James Andrew Carscallen
(1934–2016)
This past 14 March 2016, the scholarly community in Toronto lost one of its most beloved members – Professor James Andrew Carscallen.
Born on 21 July 1934 in Wallaceburg, Ontario, Jim was a gifted pianist, passionate bird watcher, and avid gardener. He was also a Rhodes scholar and a gentleman. After receiving a B.A. in English from Victoria College in the University of Toronto (1956) he went off to Oxford where he received a BLitt (1958). He then returned to Victoria College to pursue a PhD under the direction of Northrop Frye while, at the same time, teaching English at the University of Waterloo. He completed his doctorate in 1964 and the following year was hired by Victoria College (1965), where he then spent the rest of his career as a beloved teacher and a life-long student of literature from the Renaissance to the present day.

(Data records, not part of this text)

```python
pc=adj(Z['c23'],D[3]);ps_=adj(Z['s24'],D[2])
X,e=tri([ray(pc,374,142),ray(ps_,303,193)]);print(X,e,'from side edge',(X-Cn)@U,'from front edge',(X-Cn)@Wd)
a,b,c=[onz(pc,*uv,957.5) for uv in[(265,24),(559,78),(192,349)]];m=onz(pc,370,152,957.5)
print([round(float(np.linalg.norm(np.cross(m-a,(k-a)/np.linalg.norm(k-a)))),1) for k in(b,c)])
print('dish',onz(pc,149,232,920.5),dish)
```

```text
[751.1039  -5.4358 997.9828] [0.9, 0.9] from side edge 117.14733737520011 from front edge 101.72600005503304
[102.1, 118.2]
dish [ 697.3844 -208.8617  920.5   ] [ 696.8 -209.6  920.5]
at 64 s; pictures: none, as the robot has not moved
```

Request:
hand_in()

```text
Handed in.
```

His first book, The Natural World of Vaughan and Marvell (1964), greatly advanced our understanding of two important seventeenth-century English writers; his last one, The Other Country: Patterns in the Writings of Alice Munro (1993) provided new insights into one of the foremost contemporary Canadian authors. A voracious reader with excellent memory, his knowledge was encyclopedic, his scholarship profound, his wit lively, his generosity unending.
Though he retired from teaching in 1996, he never retired from mentoring students and encouraging them in their research and their careers. At the Centre for Reformation and Renaissance Studies, where, after his retirement, he was appointed Distinguished Senior Fellow, he was an enthusiastic supporter and a reliable friend to the lively cohort of graduate students and younger colleagues that congregated there. He did the same at the Toronto Renaissance and Reformation Colloquium, rarely missing a meeting and always ready to contribute the wide range of his knowledge to the discussions that followed. His mentoring carried over from his professional life to his personal life where, once again, he was always extremely generous with both his time and resources.
Never short of good suggestions, Jim is credited with the idea of collecting and publishing the complete works of his teacher and colleague Northrop Frye. Alvin Lee, General Editor of the Collected Works of Northrop Frye, recalls that: “The initial idea of a collected edition of Frye’s writings and speeches first surfaced on 2 May 1991, a little more than three months after Frye’s death. James Carscallen, a colleague and former student of Frye, made the suggestion in a conversation with Eva Kushner, President of Victoria University, who then asked him to put the case for such an undertaking in the form of a letter to her. Later that day Carscallen did so, in a two-page single-spaced letter in which he recognized something of the complexity of what he was proposing and the large body of Frye’s productions, including many repetitions, but made this comment: ‘… I’ve never read or heard anything from him that didn’t give me the feeling of newness – the sense that I had to open my mind in a way I’ve never done before.” (“The Collected Works of Northrop Frye. The Project and the Edition,” p. 1).
The same sense of newness and mind-opening ideas is what we, who were fortunate enough to know Jim Carscallen, found in our dear friend, colleague, and mentor.
A commemoration of Jim’s life will be held in the Victoria College Chapel (93 Charles Street West, Toronto) onMonday, 9 May, at 2 p.m.